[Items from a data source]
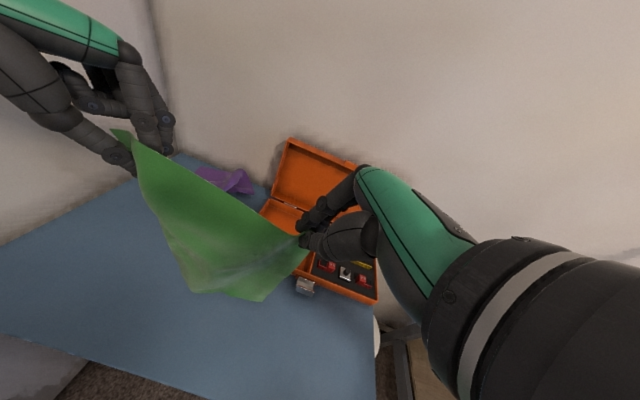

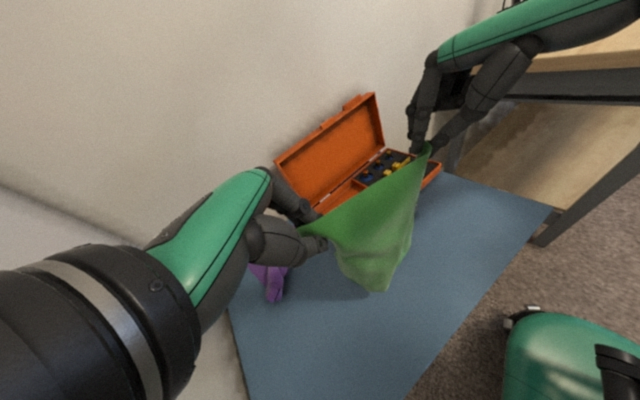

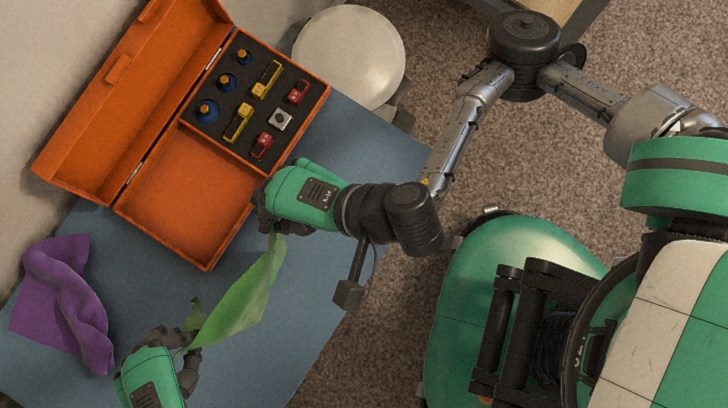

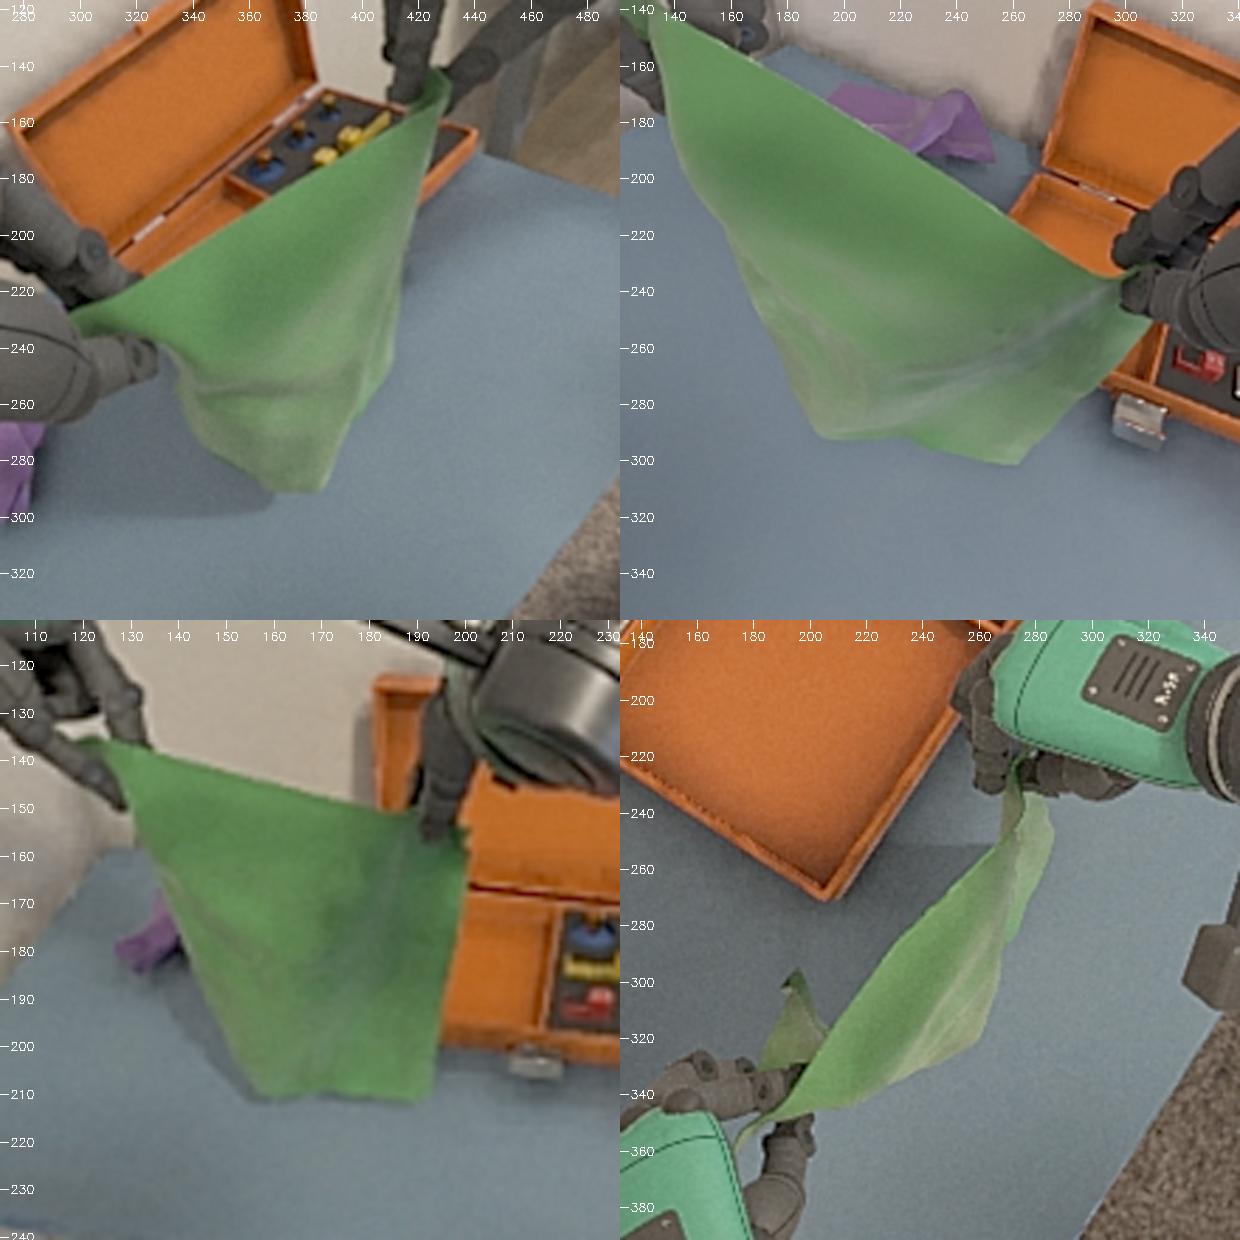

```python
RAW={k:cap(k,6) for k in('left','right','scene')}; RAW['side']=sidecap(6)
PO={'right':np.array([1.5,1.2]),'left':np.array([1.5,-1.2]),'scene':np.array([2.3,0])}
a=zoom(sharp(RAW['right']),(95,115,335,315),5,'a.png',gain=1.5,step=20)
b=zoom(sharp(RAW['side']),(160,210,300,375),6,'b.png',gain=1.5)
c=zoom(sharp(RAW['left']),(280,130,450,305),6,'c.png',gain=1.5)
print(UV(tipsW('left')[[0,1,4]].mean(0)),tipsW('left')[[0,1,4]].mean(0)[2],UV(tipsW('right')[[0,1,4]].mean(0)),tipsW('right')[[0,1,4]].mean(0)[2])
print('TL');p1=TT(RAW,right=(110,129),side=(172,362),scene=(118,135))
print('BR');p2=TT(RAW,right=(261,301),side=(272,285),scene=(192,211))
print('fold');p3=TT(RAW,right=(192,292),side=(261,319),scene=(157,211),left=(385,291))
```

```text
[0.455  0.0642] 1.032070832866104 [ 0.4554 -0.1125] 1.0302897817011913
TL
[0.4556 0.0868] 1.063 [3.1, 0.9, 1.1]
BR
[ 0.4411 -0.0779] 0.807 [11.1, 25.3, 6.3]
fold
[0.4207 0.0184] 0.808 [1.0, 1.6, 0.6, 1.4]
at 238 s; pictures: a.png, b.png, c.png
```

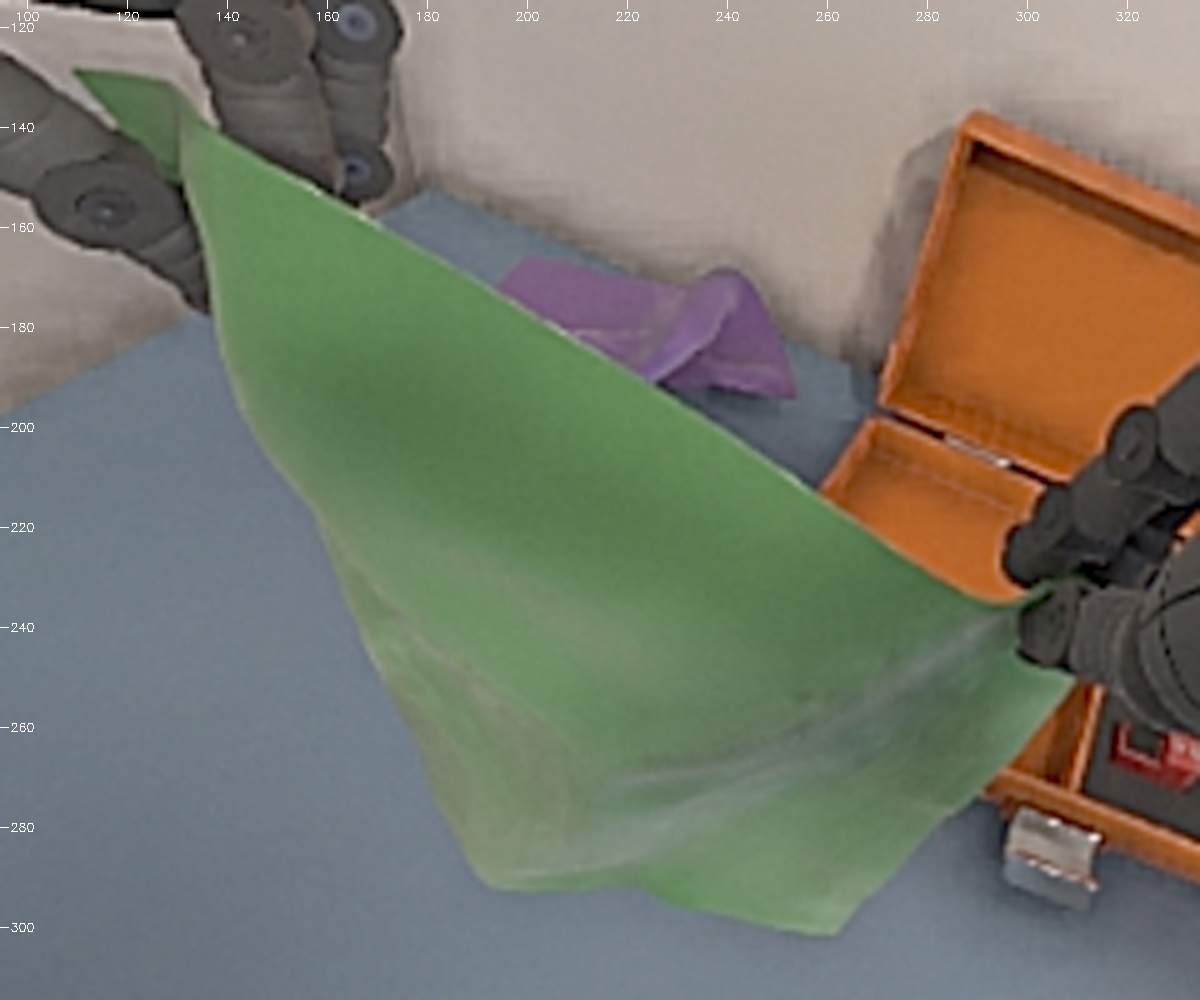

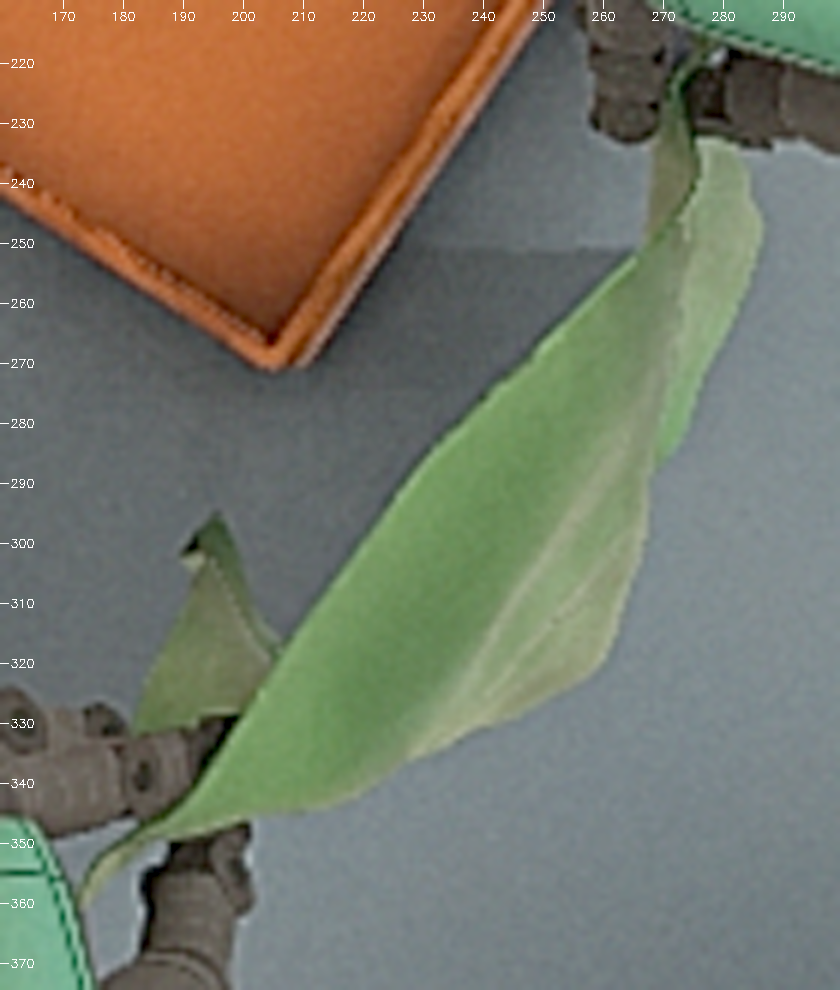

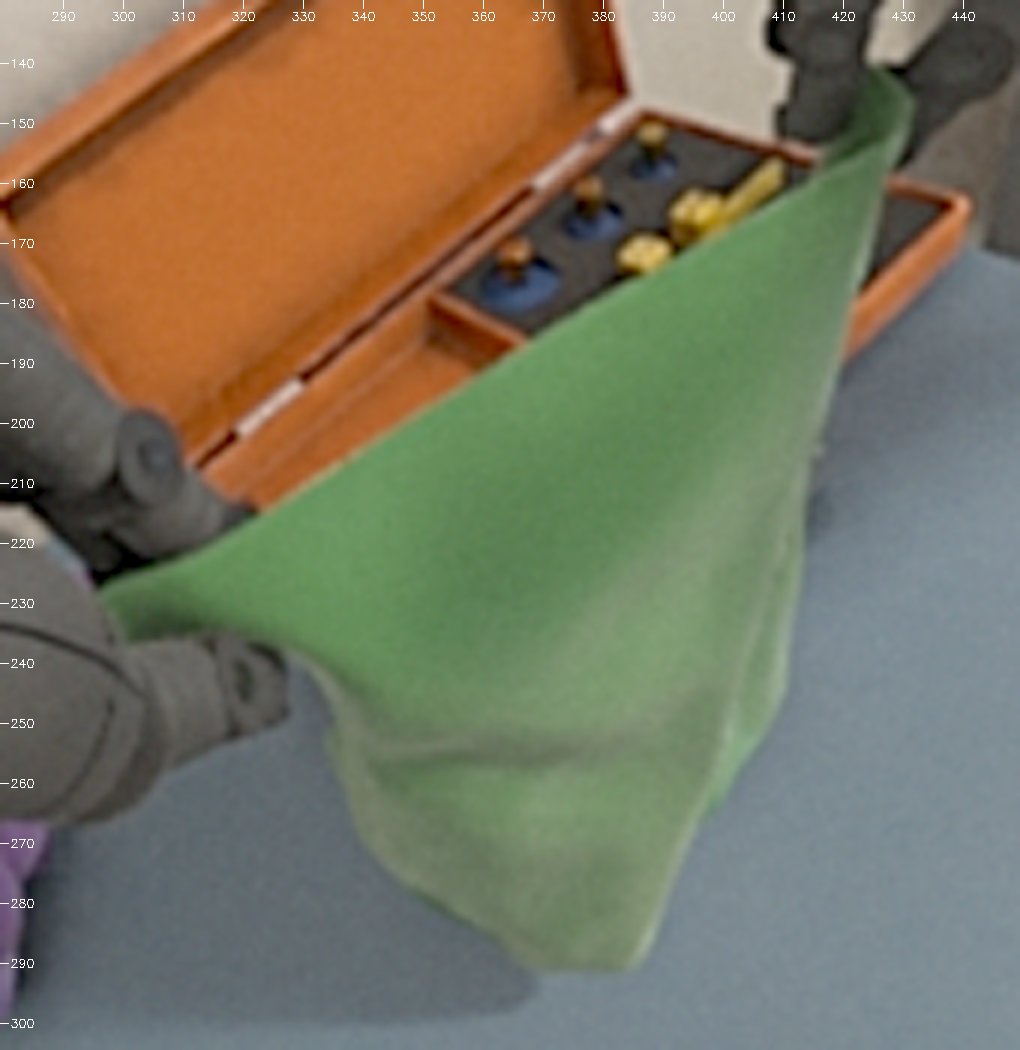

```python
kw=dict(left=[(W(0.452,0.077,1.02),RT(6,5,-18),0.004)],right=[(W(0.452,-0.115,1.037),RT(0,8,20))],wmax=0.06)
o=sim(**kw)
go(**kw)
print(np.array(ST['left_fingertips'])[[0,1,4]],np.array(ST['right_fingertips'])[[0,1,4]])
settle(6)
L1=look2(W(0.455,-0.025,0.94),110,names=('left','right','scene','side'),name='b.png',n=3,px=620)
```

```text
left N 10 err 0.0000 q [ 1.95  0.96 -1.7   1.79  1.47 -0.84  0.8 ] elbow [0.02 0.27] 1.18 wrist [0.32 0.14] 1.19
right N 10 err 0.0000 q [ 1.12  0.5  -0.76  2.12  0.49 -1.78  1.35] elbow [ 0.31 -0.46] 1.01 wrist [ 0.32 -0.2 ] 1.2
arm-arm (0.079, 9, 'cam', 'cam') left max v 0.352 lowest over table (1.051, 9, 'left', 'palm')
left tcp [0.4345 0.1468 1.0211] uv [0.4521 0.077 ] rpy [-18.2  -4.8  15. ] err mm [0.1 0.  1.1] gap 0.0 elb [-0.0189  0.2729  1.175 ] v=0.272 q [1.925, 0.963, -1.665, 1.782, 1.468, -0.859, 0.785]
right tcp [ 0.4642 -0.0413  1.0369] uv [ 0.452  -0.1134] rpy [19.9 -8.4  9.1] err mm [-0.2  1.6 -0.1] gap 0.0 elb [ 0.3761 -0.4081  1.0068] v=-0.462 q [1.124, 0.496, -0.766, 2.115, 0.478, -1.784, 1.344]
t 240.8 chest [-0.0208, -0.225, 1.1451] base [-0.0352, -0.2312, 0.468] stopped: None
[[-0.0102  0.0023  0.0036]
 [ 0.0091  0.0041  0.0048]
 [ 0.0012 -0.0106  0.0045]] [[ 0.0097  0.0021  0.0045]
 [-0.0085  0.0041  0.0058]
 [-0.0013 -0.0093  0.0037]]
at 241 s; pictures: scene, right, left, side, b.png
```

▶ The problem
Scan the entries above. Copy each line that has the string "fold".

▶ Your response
print('fold');p3=TT(RAW,right=(192,292),side=(261,319),scene=(157,211),left=(385,291))
fold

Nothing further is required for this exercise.